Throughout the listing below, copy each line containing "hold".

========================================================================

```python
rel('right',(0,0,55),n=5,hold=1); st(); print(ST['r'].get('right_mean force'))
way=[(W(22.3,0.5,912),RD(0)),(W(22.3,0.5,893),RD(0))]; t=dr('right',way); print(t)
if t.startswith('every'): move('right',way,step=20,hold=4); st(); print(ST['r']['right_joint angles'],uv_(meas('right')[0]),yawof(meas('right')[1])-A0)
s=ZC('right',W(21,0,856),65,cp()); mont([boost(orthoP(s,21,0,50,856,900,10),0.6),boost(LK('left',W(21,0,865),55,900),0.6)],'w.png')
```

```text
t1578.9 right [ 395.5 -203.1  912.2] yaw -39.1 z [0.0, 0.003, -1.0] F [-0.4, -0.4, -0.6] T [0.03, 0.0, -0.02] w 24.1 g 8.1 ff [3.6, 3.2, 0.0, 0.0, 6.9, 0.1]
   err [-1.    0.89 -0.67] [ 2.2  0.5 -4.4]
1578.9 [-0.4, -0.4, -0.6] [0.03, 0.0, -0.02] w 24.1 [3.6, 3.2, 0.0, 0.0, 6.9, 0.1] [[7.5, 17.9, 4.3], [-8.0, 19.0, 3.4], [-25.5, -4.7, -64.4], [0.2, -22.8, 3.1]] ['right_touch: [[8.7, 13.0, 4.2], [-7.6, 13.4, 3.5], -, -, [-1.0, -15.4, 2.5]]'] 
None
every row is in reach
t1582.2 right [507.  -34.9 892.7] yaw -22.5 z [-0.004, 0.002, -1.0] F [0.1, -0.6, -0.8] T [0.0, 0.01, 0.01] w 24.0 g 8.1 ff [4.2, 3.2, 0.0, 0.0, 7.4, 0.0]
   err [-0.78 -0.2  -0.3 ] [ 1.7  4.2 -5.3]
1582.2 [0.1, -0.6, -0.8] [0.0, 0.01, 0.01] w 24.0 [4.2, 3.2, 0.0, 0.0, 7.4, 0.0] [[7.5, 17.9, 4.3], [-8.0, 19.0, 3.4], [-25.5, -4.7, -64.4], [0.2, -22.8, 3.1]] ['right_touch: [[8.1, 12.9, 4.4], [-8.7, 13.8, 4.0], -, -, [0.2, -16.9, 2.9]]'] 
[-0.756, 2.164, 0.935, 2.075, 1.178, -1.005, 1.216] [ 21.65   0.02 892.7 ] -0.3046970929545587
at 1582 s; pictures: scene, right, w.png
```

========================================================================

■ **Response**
rel('right',(0,0,55),n=5,hold=1); st(); print(ST['r'].get('right_mean force'))
if t.startswith('every'): move('right',way,step=20,hold=4); st(); print(ST['r']['right_joint angles'],uv_(meas('right')[0]),yawof(meas('right')[1])-A0)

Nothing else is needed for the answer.